Lavage de cerveau




11 septembre 2006

Mais sa force et son hégémonie dépassent le cadre de cette concurrence. C’est sa vision de l’information - voire du monde - qui s’est imposée. Les autres médias ainsi que d’autres domaines ont intégré, parfois pour pouvoir survivre, les valeurs et les normes du petit écran : fascination pour l’image, pour le spectacle, urgence, recherche de scoops, brièveté, superficialité, conformisme, idées reçues, jeu avec l’émotion, etc.

Pierre Bourdieu, dans son opuscule Sur la Télévision, décrit ces mécanismes. Il montre comment "par sa puissance de diffusion, la télévision pose à l’univers du journalisme écrit et à l’univers culturel un problème absolument terrible. [...] Par son ampleur, son poids tout à fait extraordinaire, la télévision produit des effets qui, bien qu’ils ne soient pas sans précédent, sont tout à fait inédits".

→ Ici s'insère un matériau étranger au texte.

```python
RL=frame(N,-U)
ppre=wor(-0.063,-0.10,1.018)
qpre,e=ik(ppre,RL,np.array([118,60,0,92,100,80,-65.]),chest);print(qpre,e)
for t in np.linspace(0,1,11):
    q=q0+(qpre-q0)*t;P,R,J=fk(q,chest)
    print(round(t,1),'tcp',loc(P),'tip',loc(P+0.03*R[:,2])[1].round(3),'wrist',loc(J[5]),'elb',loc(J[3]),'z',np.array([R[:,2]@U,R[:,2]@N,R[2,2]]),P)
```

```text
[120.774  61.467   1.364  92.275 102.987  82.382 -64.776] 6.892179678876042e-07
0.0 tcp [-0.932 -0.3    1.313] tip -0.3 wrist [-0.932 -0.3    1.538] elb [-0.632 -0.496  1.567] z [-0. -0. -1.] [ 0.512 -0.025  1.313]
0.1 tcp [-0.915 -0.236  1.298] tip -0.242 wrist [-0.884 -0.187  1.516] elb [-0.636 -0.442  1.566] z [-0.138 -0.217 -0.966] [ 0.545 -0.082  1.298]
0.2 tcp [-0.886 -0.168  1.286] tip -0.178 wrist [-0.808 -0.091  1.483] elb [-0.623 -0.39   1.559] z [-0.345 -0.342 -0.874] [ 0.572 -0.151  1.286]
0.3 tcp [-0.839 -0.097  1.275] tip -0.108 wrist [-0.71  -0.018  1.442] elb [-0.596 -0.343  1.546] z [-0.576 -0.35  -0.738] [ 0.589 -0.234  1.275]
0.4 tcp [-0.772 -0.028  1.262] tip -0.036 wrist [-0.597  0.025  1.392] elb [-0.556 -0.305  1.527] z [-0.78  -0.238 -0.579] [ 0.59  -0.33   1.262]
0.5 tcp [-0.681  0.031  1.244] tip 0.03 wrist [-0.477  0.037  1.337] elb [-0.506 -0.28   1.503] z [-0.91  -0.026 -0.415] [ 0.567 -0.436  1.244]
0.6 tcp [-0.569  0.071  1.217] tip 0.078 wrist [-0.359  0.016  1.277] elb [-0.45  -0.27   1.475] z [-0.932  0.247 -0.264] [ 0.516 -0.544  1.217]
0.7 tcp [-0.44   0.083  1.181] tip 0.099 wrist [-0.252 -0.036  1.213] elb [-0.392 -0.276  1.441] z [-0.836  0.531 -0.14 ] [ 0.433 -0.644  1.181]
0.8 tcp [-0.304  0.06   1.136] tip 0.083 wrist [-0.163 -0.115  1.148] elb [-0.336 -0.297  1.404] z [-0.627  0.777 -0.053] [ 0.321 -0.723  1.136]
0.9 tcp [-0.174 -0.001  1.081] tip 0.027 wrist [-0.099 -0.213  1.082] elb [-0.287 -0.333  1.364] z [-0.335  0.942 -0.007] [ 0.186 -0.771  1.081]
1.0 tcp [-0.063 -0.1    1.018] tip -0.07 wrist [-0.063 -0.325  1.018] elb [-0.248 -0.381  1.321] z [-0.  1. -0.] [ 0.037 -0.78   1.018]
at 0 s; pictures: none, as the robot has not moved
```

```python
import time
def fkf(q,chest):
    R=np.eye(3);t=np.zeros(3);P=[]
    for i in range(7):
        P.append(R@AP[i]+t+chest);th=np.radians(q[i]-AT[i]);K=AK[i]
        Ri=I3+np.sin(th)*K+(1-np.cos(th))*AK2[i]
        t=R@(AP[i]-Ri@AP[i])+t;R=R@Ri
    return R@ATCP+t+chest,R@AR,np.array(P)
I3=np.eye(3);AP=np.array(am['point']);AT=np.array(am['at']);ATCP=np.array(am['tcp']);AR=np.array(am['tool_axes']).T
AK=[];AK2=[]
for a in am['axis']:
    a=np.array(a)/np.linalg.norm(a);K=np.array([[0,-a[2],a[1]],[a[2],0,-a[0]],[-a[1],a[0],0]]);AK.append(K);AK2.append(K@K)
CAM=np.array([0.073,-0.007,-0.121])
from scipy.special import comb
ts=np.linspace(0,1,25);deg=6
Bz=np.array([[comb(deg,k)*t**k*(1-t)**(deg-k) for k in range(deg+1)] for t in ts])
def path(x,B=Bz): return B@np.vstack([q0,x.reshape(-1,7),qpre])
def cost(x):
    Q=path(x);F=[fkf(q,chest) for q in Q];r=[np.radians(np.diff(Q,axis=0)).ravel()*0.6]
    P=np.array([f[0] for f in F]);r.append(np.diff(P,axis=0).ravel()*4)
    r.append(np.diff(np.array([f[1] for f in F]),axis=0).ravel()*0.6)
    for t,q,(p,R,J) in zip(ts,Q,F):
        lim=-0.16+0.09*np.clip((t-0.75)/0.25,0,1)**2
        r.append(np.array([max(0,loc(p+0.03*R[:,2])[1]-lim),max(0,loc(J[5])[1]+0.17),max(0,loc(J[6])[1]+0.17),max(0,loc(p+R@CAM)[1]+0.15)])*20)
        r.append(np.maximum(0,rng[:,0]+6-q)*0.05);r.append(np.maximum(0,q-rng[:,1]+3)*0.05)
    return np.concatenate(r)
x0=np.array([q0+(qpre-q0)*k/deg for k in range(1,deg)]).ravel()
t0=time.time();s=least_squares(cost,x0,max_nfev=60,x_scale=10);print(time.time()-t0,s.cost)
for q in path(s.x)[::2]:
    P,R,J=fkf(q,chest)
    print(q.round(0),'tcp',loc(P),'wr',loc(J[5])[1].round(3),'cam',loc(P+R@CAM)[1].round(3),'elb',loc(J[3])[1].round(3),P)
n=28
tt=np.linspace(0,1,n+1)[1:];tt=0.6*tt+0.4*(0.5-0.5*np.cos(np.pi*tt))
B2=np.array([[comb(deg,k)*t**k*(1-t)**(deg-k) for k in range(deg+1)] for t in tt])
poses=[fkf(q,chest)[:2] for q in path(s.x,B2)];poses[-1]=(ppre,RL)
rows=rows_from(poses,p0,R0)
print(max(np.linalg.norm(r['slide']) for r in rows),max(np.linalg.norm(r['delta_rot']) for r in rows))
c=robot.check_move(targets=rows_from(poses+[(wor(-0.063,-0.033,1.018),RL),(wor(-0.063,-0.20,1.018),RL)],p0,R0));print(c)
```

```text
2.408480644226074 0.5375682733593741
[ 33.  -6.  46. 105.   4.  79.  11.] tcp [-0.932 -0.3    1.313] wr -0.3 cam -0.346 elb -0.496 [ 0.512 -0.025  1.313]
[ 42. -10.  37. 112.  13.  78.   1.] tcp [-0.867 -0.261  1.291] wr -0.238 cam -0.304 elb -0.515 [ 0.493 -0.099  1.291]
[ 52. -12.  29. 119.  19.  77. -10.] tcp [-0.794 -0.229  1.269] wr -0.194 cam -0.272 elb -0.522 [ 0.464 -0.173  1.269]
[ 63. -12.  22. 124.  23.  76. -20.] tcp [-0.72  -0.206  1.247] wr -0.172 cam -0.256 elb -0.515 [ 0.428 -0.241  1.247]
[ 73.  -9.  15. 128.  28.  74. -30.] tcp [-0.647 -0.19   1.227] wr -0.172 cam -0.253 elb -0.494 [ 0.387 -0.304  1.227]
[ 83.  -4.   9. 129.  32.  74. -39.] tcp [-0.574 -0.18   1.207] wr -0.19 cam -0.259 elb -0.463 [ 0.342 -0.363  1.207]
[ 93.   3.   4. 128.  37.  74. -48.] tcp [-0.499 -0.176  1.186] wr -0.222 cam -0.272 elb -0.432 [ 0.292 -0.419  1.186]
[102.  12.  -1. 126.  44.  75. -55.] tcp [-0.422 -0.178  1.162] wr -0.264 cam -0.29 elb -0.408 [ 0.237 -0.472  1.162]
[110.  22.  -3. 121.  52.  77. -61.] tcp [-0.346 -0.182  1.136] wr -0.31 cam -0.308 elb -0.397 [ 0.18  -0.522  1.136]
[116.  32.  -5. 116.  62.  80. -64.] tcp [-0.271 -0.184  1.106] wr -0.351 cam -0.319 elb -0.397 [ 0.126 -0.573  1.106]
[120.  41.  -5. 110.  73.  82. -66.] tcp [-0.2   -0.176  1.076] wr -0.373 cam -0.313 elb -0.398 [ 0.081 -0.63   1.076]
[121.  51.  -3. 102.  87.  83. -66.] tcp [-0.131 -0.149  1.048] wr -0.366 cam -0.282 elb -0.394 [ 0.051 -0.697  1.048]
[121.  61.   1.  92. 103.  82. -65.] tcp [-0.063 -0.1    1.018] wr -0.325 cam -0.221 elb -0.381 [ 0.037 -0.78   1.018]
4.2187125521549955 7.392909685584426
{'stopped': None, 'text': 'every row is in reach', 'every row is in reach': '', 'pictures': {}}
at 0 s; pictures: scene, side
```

Si nous prenons le cas de la presse écrite, nous nous rendons compte de l’impact de la télévision. La grande presse a abandonné son rôle intellectuel pour se positionner sur le terrain de la télévision. Elle privilégie le spectaculaire, l’émotion, les faits divers et les questions relatives aux problèmes quotidiens. Aucun thème ne deviendra prioritaire si la télévision ne s’en empare pas. Bourdieu s’en inquiète : "Mais le plus important, c’est qu’à travers l’accroissement du poids symbolique de la télévision et parmi les télévisions concurrentes, de celles qui sacrifient avec le plus de cynisme et de succès à la recherche du sensationnalisme, du spectaculaire, de l’extraordinaire, c’est une vision de l’information, jusque-là reléguée dans les journaux dits à sensation, voués aux sports et aux faits divers, qui tend à s’imposer à l’ensemble du champ journalistique".

La classe politique a rapidement compris l’intérêt qu’elle pourrait retirer d’une bonne exploitation de la télévision. Le petit écran est devenu l’élément central de la vie politique. Il lui a dicté ses règles. Le débat politique, qu’une minorité s’était déjà accaparée, est désormais proche de zéro, fait de petites phrases, de déclarations tonitruantes, de comportements mis en scène pour séduire. Il faut persuader devant la caméra, avoir des idées simples, faciles à expliquer...

Les stratégies politiciennes s’élaborent avant tout en fonction des impératifs télévisuels. Pire encore, la télévision a la prétention d’occuper tout l’espace des débats. Elle traite de tous les sujets avec solennité. Elle voudrait investir tous les domaines de la société. Bourdieu le souligne : "Le phénomène le plus important, et qui était assez difficile à prévoir, c’est l’extension extraordinaire de l’emprise de la télévision sur l’ensemble des activités de production scientifique ou artistique.’

On retrouve son hégémonie dans la production cinématographique. Désormais chaque réalisateur ou réalisatrice de films de fiction, et encore plus de documentaires, doit tenir compte du passage à la télévision de son oeuvre. Il en va, la plupart du temps, de la survie d’un projet. Cette mainmise entraîne une normalisation effrayante de la production audiovisuelle et assoit encore un peu plus les pouvoirs de la télévision et de ses règles sur l’ensemble de la société. Tout instrument d’enregistrement agit sur ce qu’il enregistre. Seulement la télévision en devenant la référence est désormais "l’arbitre de l’accès à l’existence sociale et politique." Ce qui la rend extrêmement dangereuse.